1Há dias na apresentação do meu último livro na Fundação Gulbenkian ouvi-me a mim própria dizer que a curiosidade fora muito cedo acolhida como um imperativo. Com o qual ando de roda das coisas para que a curiosidade valha a pena e se transfigure numa mediação com utilidade. Mas…apesar da curiosidade e para além dela, como escolher o que se conta? Eis tarefa sempre fornecedora da dúvida e foi a minha hoje: contar ou não contar?

O tema não é simpático, ninguém gosta de ouvir falar de doenças, a quadra natalícia pede pausas de enlevos mas a história vale pelo epílogo. E pelo guião, escrito em co-autoria por um português curioso e fazedor. Um“ desinstalado”, melhor dizendo mas há-de haver gente neste Natal que lhe agradecerá o ele ter-se desinstalado.

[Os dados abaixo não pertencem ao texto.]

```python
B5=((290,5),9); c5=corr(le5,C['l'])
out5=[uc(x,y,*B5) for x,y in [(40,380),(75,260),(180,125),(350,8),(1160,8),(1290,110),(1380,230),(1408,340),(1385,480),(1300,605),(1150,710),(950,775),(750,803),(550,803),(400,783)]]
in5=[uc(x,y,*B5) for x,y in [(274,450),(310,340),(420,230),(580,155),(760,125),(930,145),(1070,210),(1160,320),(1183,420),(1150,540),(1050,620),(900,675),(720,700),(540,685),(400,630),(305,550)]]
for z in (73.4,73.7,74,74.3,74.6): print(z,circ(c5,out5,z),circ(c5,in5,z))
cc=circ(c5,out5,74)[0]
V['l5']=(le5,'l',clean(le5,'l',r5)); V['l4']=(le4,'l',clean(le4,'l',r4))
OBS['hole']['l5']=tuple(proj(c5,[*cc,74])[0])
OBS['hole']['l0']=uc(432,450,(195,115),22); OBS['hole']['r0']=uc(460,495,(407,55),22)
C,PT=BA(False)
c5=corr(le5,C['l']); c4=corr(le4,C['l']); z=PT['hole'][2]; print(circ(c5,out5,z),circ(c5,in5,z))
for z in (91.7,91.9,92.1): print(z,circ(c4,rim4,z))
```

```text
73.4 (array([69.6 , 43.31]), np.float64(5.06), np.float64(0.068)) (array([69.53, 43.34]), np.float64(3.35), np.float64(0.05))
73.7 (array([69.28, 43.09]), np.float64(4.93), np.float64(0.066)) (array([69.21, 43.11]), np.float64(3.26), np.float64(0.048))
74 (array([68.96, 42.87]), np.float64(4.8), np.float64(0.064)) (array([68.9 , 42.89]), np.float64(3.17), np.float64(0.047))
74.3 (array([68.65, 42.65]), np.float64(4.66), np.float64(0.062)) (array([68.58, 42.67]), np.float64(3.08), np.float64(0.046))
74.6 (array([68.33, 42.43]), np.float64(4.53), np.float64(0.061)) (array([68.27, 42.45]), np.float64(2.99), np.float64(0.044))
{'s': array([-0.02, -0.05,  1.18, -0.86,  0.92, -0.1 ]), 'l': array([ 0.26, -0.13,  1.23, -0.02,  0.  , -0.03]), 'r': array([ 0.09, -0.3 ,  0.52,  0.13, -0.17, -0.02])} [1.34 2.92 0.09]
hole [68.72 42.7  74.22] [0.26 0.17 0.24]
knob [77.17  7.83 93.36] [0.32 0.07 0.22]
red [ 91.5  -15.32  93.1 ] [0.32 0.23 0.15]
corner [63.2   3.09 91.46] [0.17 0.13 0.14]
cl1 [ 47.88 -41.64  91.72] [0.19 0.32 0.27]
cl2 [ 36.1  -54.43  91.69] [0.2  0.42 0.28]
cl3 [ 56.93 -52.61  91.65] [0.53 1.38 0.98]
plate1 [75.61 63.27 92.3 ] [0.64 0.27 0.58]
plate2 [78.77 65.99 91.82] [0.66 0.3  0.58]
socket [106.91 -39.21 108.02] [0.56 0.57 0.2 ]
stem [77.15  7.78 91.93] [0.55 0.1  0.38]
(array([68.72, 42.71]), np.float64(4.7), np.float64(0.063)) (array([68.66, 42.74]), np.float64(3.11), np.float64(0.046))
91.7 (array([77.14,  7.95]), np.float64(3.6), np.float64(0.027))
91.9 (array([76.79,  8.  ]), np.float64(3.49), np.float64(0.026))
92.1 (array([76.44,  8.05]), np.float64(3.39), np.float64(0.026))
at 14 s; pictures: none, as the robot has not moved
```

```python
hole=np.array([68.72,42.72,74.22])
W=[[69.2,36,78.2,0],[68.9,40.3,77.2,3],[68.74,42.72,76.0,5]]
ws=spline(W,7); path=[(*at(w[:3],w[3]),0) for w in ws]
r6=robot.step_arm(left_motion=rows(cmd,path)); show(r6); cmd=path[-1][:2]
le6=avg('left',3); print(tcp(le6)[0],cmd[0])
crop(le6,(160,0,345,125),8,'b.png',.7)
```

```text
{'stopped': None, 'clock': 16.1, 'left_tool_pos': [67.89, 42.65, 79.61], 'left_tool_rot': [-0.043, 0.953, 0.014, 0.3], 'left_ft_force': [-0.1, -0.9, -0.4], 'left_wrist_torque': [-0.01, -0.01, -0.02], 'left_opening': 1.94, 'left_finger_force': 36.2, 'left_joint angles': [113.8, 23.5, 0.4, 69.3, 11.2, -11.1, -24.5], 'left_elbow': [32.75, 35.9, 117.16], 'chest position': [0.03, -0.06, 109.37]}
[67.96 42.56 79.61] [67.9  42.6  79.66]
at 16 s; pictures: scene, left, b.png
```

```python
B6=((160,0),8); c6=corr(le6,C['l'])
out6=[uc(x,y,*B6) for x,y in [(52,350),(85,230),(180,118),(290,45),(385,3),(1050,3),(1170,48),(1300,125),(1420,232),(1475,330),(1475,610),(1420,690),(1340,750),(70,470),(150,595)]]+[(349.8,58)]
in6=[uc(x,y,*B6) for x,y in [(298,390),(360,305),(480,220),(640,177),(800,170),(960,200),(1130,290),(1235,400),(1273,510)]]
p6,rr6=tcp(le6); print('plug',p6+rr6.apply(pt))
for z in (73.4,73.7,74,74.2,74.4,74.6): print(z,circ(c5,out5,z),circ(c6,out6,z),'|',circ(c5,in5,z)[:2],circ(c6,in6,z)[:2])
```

2 Era uma vez alguém com o costume de começar o dia abrindo o iPad para ler as novas do mundo. Corria o ano de 2016 quando num desses dias “tropeçou” numa notícia que subitamente lhe dizia directamente respeito: um grupo de cientistas portugueses do IPATIMUP do Porto, tinham sido premiados pela internacional Fundação Everis pela descoberta de um teste genético para a deteção do cancro da bexiga de uma forma completamente não invasiva. A espantosa novidade corporizava-se numa também espantosa coincidência.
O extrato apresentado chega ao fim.